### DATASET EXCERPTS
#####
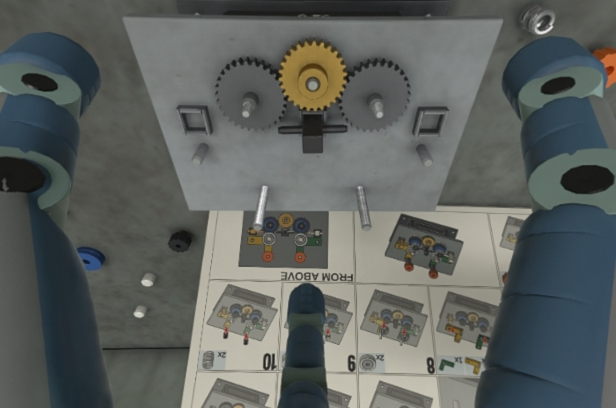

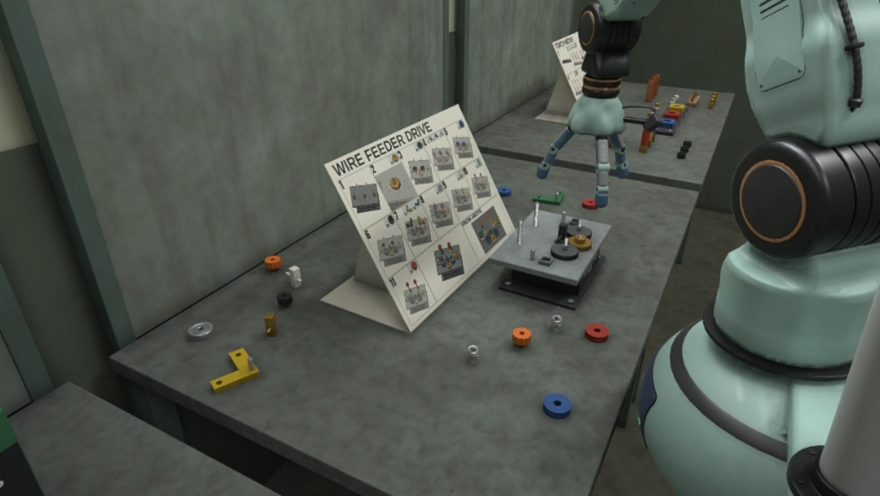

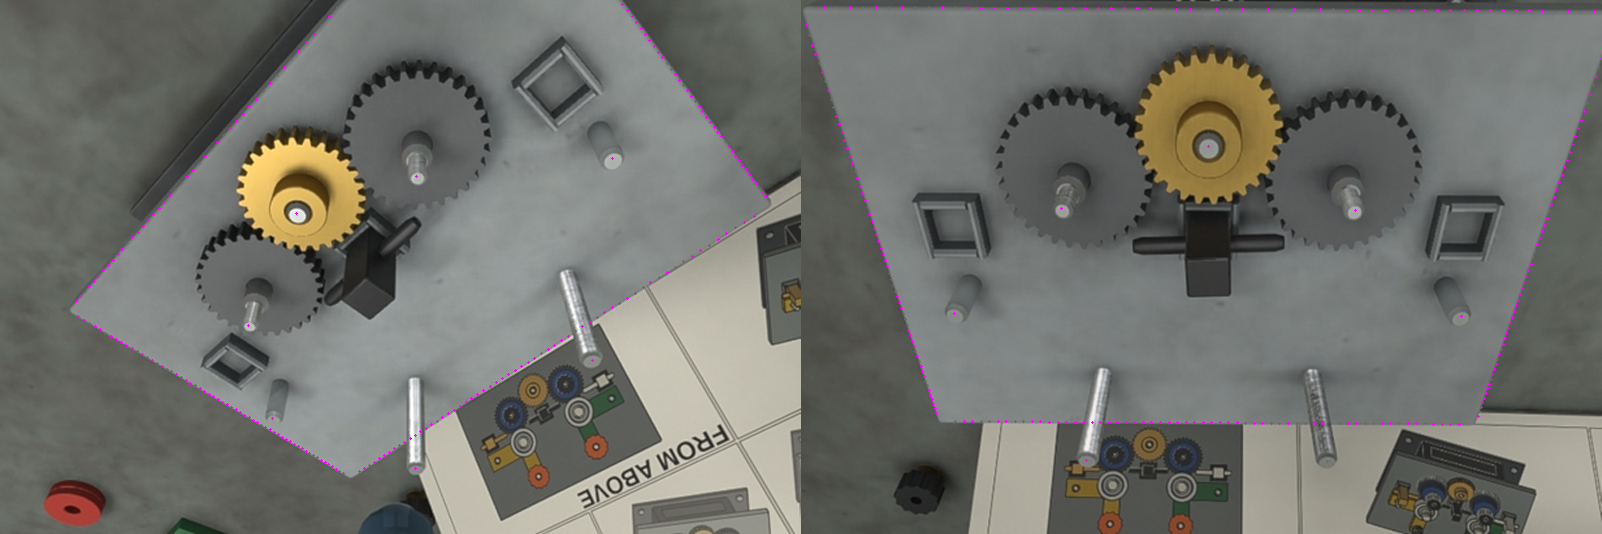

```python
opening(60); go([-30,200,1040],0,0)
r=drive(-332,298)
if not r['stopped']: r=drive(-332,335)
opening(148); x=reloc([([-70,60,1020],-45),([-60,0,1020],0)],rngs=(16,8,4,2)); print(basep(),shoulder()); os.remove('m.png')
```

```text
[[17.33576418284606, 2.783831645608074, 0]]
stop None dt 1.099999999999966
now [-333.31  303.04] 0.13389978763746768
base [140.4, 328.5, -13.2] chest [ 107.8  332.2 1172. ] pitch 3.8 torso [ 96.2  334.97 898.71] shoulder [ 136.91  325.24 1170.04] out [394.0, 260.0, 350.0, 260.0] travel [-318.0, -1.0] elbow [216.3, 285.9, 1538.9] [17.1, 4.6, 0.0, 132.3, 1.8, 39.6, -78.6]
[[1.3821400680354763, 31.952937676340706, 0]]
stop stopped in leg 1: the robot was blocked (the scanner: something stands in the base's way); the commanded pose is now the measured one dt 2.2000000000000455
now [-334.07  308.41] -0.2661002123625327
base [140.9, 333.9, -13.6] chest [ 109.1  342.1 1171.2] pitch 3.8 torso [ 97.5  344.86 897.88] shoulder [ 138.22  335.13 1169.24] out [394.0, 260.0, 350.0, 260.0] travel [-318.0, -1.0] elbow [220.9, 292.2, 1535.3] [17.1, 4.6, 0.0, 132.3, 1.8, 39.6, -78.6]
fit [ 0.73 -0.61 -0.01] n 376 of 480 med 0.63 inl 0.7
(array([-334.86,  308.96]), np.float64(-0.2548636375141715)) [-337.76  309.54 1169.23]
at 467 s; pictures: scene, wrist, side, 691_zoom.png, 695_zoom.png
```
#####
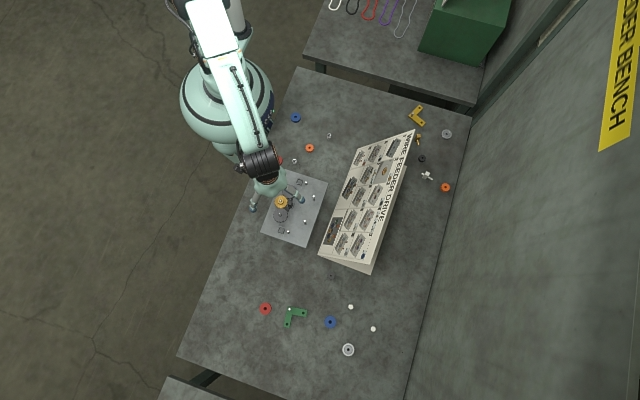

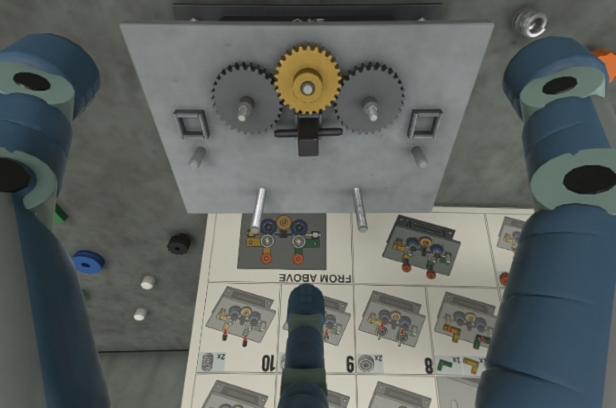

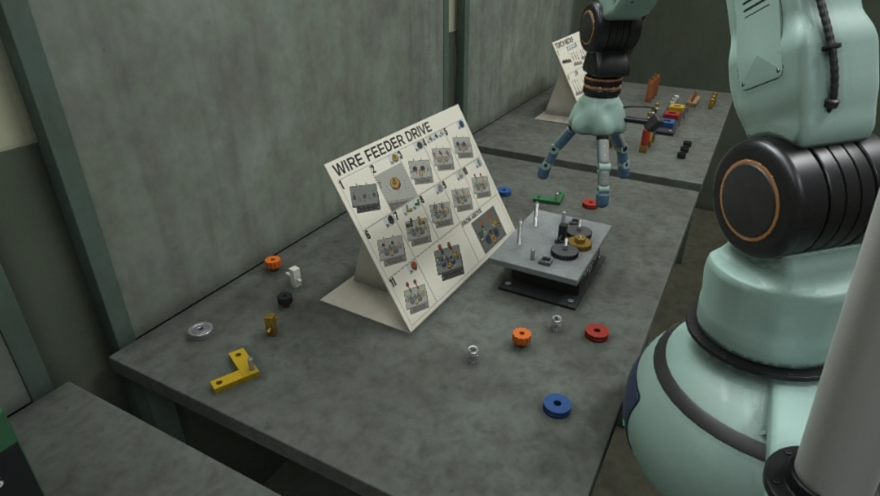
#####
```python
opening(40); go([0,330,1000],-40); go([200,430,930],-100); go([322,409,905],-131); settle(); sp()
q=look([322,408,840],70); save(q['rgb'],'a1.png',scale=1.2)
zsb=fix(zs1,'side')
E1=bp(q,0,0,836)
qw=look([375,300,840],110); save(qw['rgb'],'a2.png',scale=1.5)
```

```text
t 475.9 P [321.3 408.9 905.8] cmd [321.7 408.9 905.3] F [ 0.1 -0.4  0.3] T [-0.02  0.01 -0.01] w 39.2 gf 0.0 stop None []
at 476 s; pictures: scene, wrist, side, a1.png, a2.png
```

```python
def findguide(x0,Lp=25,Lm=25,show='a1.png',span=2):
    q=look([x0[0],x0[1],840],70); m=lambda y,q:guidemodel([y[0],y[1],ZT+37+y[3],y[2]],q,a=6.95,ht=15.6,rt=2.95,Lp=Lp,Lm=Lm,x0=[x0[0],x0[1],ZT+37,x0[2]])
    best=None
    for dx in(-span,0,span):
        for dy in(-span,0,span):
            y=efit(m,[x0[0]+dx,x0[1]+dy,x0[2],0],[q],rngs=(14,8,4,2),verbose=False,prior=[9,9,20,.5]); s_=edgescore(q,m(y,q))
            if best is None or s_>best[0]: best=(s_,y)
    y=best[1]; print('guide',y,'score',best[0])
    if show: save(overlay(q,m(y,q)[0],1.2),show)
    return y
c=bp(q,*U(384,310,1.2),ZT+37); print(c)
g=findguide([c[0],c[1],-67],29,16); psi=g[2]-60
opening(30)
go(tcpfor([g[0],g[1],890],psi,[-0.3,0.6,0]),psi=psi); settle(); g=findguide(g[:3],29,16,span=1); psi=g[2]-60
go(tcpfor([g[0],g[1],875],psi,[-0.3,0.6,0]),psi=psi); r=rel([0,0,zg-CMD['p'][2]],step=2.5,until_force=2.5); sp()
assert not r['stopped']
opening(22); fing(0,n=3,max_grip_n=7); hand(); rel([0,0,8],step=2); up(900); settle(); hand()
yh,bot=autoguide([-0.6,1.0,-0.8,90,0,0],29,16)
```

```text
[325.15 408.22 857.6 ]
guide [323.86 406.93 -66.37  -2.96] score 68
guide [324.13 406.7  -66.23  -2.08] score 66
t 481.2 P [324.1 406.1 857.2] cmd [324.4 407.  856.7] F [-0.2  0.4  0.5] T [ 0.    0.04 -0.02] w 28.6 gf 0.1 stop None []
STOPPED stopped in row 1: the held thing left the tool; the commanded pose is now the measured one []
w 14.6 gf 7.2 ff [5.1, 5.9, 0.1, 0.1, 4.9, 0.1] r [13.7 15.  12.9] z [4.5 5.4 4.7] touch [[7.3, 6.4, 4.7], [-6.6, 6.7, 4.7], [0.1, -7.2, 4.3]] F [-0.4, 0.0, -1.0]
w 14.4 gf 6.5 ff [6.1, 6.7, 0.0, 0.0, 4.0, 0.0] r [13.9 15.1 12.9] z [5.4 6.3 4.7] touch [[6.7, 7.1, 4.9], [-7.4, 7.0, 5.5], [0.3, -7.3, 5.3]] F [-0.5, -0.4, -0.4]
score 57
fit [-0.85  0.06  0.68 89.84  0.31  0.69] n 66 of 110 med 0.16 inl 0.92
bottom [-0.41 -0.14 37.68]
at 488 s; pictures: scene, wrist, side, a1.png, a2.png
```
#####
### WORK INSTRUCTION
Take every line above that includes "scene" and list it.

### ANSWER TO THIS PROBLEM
at 467 s; pictures: scene, wrist, side, 691_zoom.png, 695_zoom.png
at 476 s; pictures: scene, wrist, side, a1.png, a2.png
at 488 s; pictures: scene, wrist, side, a1.png, a2.png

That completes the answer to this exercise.